9 сентября 1943 года
Я не написал ни слова после Красного Бора[84] и теперь, перечитав последние записи, понимаю, почему. Меня принял в свои ряды 14-й резервный батальон, и это дает мне силы снова взяться за перо. Сегодня русские сообщили нам, что итальянцы капитулировали. Они установили плакат, на котором огромными красными буквами было написано: «Espanoles, Italia se ha capitulada! Pasares a nosotros».[85] Несколько guripas проползли под проволочными заграждениями, сорвали это объявление и водрузили свое: «No somos Italianos»[86] В кои-то веки немцы с нами согласились.
Я думаю о доме, только у меня его нет. Я хочу одного — вернуться в Испанию и сидеть где-нибудь в сухой и жаркой Андалузии со стаканчиком красного вина.
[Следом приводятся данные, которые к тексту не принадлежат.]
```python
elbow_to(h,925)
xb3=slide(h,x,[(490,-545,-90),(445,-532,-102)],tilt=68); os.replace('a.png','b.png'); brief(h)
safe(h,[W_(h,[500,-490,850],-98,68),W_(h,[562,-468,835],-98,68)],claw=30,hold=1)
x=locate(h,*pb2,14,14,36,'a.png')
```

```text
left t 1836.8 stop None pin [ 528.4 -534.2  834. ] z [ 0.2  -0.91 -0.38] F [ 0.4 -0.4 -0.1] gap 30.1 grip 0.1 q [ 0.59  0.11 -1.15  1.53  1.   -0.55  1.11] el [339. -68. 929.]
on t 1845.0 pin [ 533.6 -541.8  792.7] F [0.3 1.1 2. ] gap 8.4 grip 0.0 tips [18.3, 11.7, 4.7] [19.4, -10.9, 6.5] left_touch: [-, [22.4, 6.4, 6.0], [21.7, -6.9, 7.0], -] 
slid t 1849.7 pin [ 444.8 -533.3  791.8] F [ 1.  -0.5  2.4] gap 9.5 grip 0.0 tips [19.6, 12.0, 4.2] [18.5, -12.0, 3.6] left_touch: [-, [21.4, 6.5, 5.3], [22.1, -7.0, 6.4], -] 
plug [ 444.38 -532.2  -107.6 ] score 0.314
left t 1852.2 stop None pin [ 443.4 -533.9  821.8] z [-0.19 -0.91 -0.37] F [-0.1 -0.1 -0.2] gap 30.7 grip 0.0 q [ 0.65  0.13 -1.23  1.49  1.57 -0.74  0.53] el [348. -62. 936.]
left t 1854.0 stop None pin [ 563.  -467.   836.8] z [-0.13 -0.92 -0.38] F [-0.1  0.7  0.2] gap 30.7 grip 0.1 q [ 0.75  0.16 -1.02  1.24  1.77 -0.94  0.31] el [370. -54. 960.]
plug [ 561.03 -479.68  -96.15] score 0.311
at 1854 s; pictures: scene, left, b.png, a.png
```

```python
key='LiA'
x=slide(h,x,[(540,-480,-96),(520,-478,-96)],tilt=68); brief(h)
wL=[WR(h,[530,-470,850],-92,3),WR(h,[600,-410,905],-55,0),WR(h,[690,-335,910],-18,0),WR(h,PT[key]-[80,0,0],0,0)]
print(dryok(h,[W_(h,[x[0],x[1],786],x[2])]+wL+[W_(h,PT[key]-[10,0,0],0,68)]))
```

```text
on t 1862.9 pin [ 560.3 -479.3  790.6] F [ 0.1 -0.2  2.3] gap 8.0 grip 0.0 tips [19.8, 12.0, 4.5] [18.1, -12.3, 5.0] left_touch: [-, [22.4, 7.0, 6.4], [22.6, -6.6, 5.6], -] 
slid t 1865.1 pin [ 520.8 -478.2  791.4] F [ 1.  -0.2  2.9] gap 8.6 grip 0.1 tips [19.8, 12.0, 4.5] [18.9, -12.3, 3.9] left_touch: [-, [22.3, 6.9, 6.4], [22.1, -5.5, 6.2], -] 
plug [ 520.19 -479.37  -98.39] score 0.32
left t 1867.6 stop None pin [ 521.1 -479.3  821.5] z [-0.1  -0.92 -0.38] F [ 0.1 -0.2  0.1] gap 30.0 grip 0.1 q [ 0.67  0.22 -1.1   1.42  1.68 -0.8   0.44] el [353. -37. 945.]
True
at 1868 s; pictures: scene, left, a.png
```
Я решил, что поеду в Севилью, и Севилья станет моим домом.
14 сентября 1943 года
Нас отвели с передовой в Волосово, за 60 километров от линии фронта. Я думал, что испытаю счастье, большинство guripas пели. Меня все еще гнетет безумная усталость. Я надеялся, что уход с передовой поможет, но на меня навалилась тяжелая тоска, и я едва могу говорить. Я потею по ночам, подушка под щекой всегда влажная, даже если не жарко. Я никогда не соскальзываю в сон. Для меня засыпание — это череда толчков, телесных спазмов, которые начинаются где-то в солнечном сплетении и отдаются в голове щелчками кнута. Левая рука трясется, и временами ее сводит судорогой. Я просыпаюсь с ощущением, что у меня чужие руки, и в первый момент страшно пугаюсь.
Я просматриваю свои рисунки, и не контуры Ленинграда с куполом Исаакиевского собора и Адмиралтейской иглой, не портреты моих товарищей и русских пленных трогают меня, а зимние пейзажи. Листы белой бумаги с размытыми пятнами изб и сосен. Это абстракция ментального состояния. Замерзшая глушь, где даже конкретность походит на мираж. Я показал один из пейзажей другому ветерану русского фронта. Он довольно долго смотрел на него, и я уж было решил, что он видит в нем то же, что и я, но он вернул мне рисунок со словами: «Тут какой-то чудной волк». Меня это сперва озадачило, а потом рассмешило и впервые с февраля подарило проблеск надежды.